MW: Treasurys fall after retail sales, inflation data
NEW YORK (MarketWatch) -- Treasury prices declined Tuesday, pushing yields up, after a pair of reports said retail sales and wholesale prices rose more than forecast in June.
Yields on 10-year notes (UST10Y 3.43, +0.07, +2.21%) rose 6 basis points, or 0.06%, to 3.41%. Yields move inversely to prices.
Two-year note yields (UST2YR 0.90, +0.00, +0.45%) increase 1 basis point to 0.91%.

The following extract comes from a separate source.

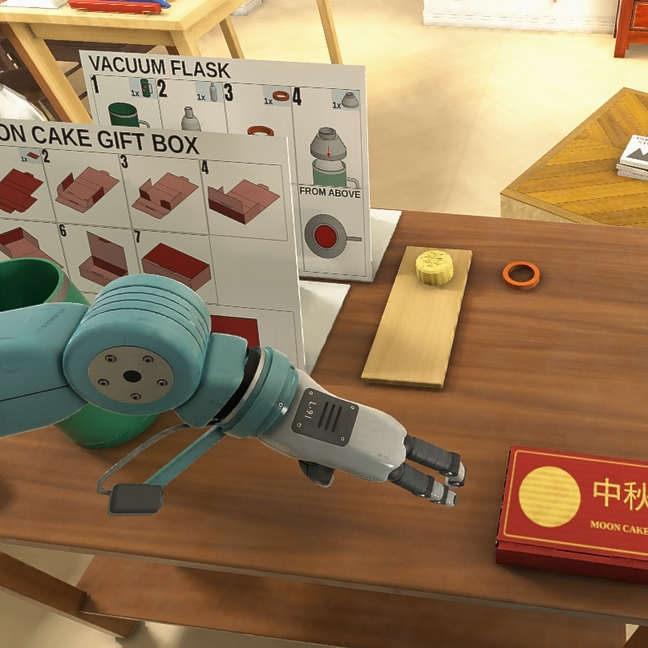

Sales at retail stores rose 0.6% last month, the most in five months and mostly attributable to a bounce in auto sales and rising gasoline prices, the Commerce Department said. That topped expectations for a 0.5% increase, according to a MarketWatch survey of analysts. Excluding automobiles, sales rose 0.3%, while Wall Street expected a 0.7% increase. See more on retail sales.
Separately, the Labor Department said producer prices rose 1.8% in June, the most since November 2007 and more than the 1.2% expected. Excluding food and energy, so-called core prices increased 0.5%. See more on PPI.
"Core PPI was anything but tame at 0.5%, which drove Treasury yields sharply higher," analysts at Action Economics said.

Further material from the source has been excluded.